Se il Regno Unito avesse adottato un approccio diverso rispetto alle chiusure e al lockdown, la nazione avrebbe sperimentato decine di migliaia di decessi dovuti alla diffusione di SARS-CoV-2, anche di persone considerate a basso rischio”. Ad avvalorare le decisioni prese dal governo inglese in merito alla quarantena uno studio, pubblicato sulla rivista Plos Global Public Health e condotto dagli scienziati dell’Università di Bath. Il team di ricerca, guidato da Kit Yates, ha confrontato le curve epidemiche e il tasso di mortalità di Covid-19 in relazione a diversi scenari di interventi mirati a limitare il rischio di contagio per la popolazione. In particolare, gli studiosi hanno valutato un approccio di ‘protezione mirata’, una delle strategie proposte durante la pandemia, che prevedeva una forma più rigida di protezione per i soli soggetti vulnerabili, come anziani o individui con fragilità pregresse. L’obiettivo di questo piano, commentano gli esperti, sarebbe stato quello di raggiungere e promuovere l’immunità di gregge nel resto degli individui, che avrebbero contratto l’infezione senza sperimentare conseguenze gravi.

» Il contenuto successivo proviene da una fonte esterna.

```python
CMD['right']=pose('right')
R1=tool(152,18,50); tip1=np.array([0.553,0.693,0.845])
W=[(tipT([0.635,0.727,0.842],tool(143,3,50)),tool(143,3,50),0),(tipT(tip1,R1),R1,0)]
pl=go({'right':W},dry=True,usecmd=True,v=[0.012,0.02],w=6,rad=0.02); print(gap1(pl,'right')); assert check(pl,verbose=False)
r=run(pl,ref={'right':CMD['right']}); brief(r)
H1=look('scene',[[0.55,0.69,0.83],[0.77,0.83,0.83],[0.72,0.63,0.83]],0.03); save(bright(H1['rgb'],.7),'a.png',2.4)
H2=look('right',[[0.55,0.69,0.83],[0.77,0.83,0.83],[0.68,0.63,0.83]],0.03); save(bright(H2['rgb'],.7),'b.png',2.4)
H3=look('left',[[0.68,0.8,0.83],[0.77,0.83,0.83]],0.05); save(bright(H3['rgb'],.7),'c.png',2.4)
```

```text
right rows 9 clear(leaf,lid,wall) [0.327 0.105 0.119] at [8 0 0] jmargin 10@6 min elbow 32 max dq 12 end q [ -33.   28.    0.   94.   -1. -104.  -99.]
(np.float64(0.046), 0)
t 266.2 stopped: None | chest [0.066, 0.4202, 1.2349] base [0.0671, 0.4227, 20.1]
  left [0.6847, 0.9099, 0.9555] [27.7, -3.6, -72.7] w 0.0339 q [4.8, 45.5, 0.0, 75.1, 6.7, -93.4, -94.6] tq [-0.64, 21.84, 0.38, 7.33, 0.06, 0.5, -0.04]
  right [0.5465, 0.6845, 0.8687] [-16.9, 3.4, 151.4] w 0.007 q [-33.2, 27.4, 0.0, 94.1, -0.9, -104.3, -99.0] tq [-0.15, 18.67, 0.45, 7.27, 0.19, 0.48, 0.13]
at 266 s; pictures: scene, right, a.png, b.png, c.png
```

Visto il costo psicologico, sociale ed economico della sospensione delle attività sociali, i ricercatori sottolineano l’importanza di comprendere gli effetti e i benefici del lockdown, specialmente in ottica di future situazioni emergenziali. Questo lavoro segue un’indagine simile, pubblicata sulla rivista Humanities & Social Sciences Communications (Nature) e condotta dagli scienziati del Karolinska Institutet in Svezia, che hanno evidenziato come le scelte compiute dal governo svedese durante la pandemia siano state costellate da errori e mancanze.

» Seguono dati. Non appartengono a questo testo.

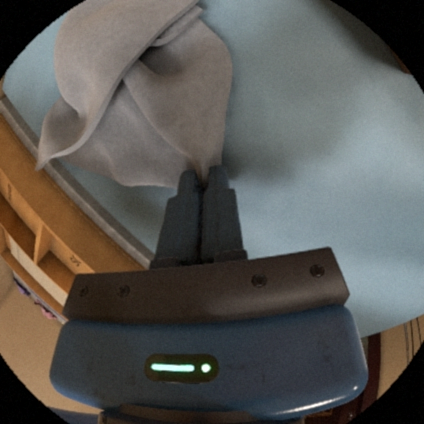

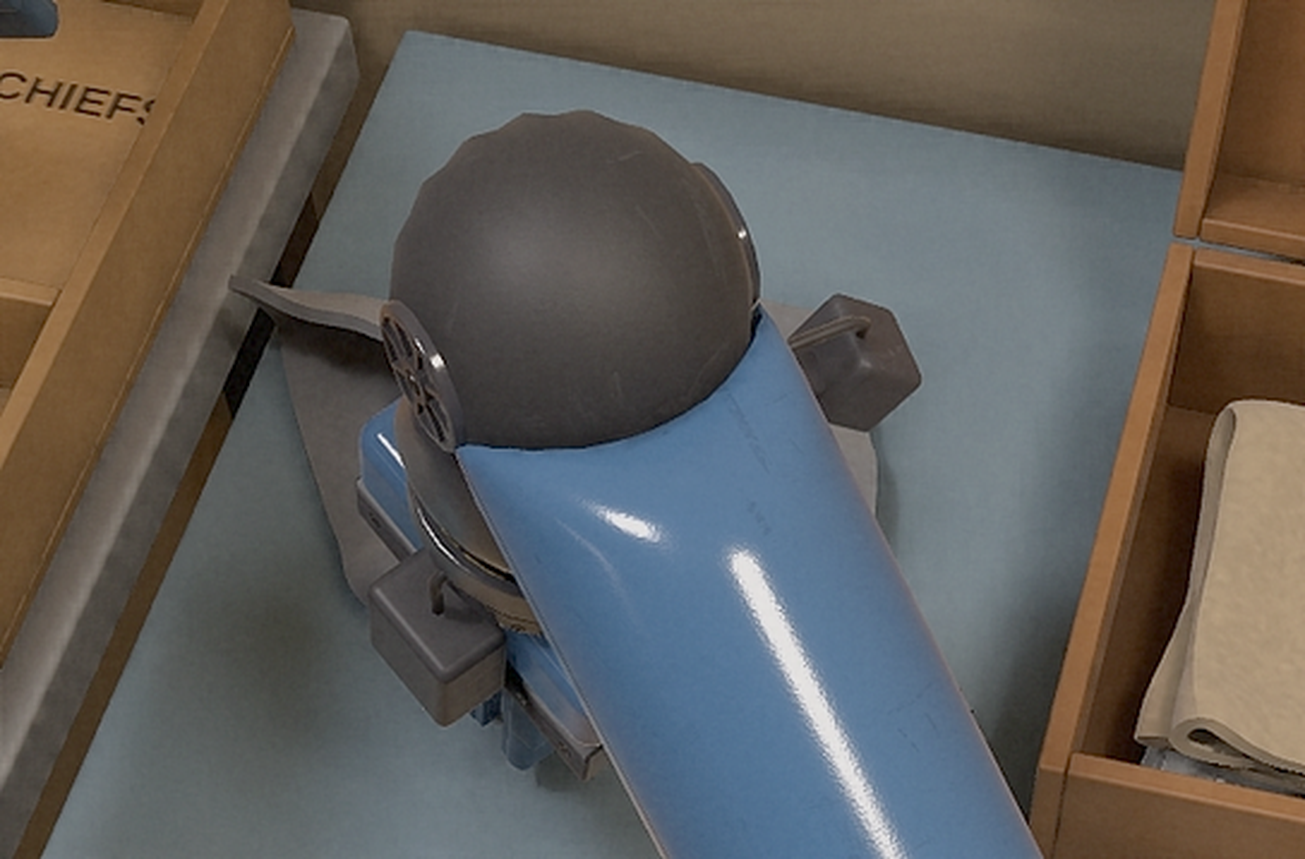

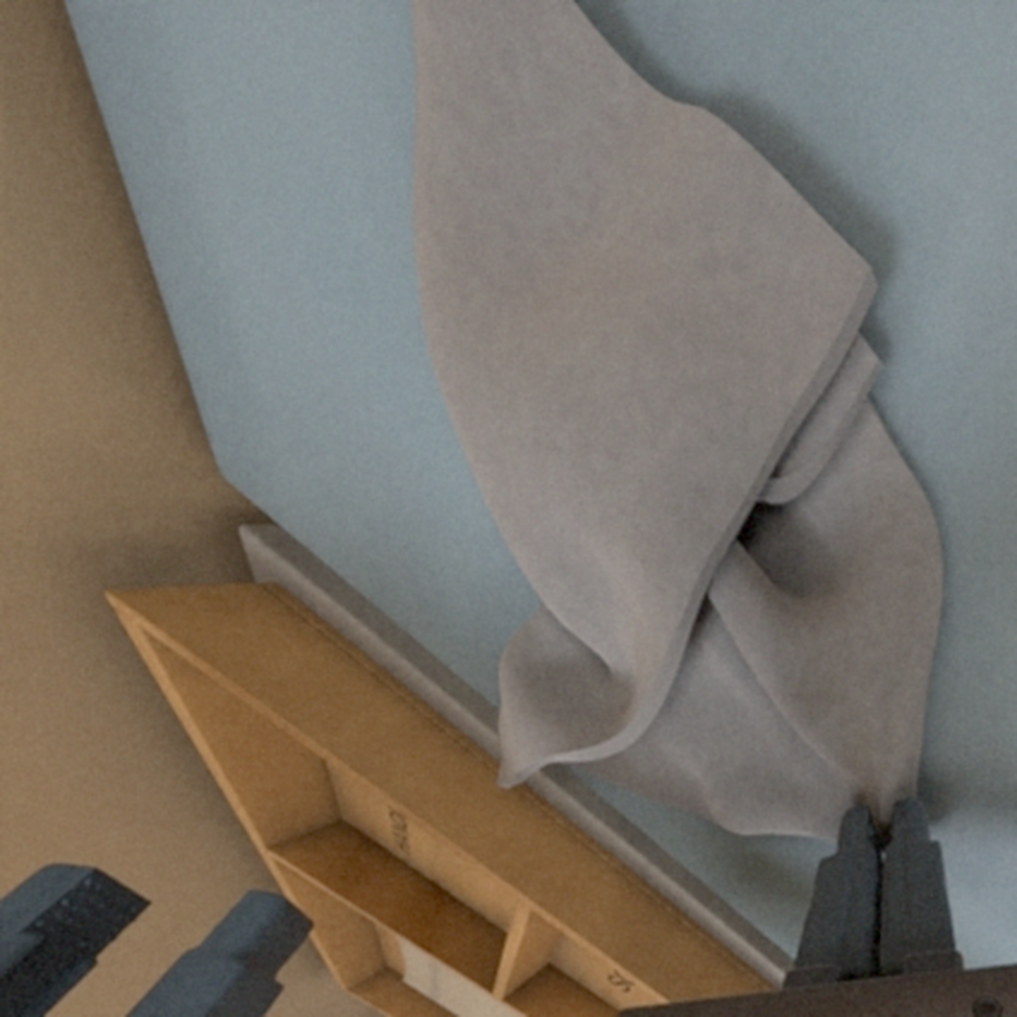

Gli scienziati hanno utilizzato il modello SEIR (Susceptible, Exposed, Infected, Removed), per confrontare l’andamento del tasso di mortalità in Regno Unito in uno scenario diverso da quello vissuto, con un approccio di ‘protezione mirata’. Per semplificare i calcoli, è stata presa in considerazione un’ipotetica città inglese con una popolazione di un milione di abitanti. Gli autori hanno valutato uno scenario senza alcuna schermatura, uno in cui la protezione dei più fragili avveniva in modo imperfetto e una in cui invece tutti i più deboli venivano salvaguardati. Quest’ultima prospettiva, tuttavia, avrebbe necessitato di condizioni estremamente restrittive impossibili da ottenere all’atto pratico. Ciò avrebbe provocato serie difficoltà non solo negli individui che avrebbero dovuto raggiungere l’immunità di gregge, ma anche e soprattutto sui più fragili.

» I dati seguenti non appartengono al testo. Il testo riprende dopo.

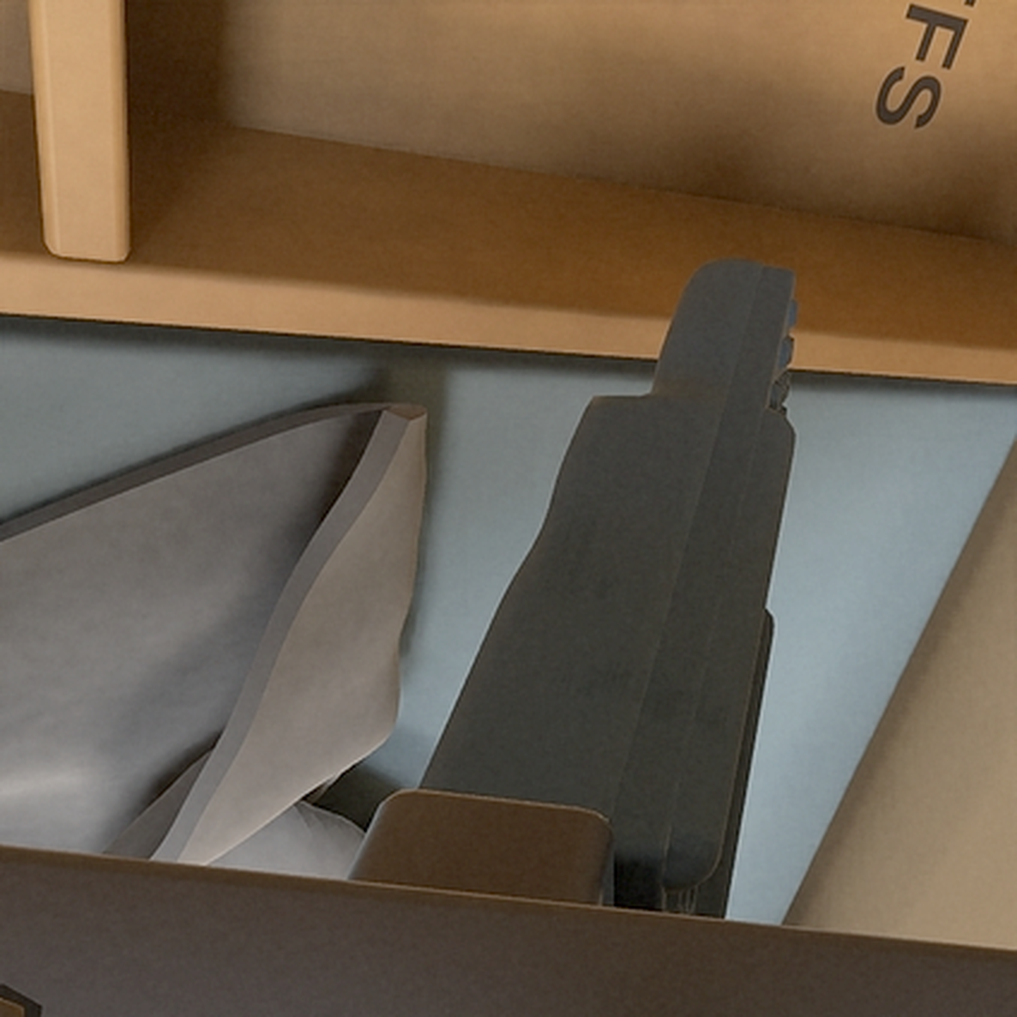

L’analisi, riportano gli autori, indica chiaramente che, anche qualora fosse stata raggiunta l’immunità di gregge tra i soggetti non a rischio, il sistema sanitario nazionale avrebbe sofferto significativamente e si sarebbero verificate decine di migliaia di morti, che invece sono state evitate grazie all’introduzione dei lockdown. Con l’emergere delle nuove varianti, inoltre, commentano gli esperti, l’emergenza sanitaria sarebbe stata ancora più grave in assenza di misure restrittive rigide. “Il nostro lavoro – afferma Yates – dimostra che una strategia basata sulla sola protezione dei più deboli sarebbe stata fallimentare, il sistema sanitario sarebbe stato sopraffatto”. “Questo modello – commenta Cameron Smith, altra firma dell’articolo – evidenzia alcune delle caratteristiche importanti del modo in cui si sarebbe raggiunta l’immunità in diversi scenari, e sul numero di decessi che sono stati evitati grazie all’introduzione dei lockdown. Abbiamo dimostrato chiaramente che anche negli scenari più ottimistici, decine di migliaia di individui a basso rischio sarebbero morti a causa del Covid-19, e la capacità delle strutture di terapia intensiva sarebbe stata rapidamente superata. Con ipotesi più realistiche, la schermatura non sarebbe riuscita a proteggere i più vulnerabili. Questi dati potrebbero essere utili in caso di future pandemie, quando i governi dovranno nuovamente considerare le misure necessarie a proteggere la popolazione”.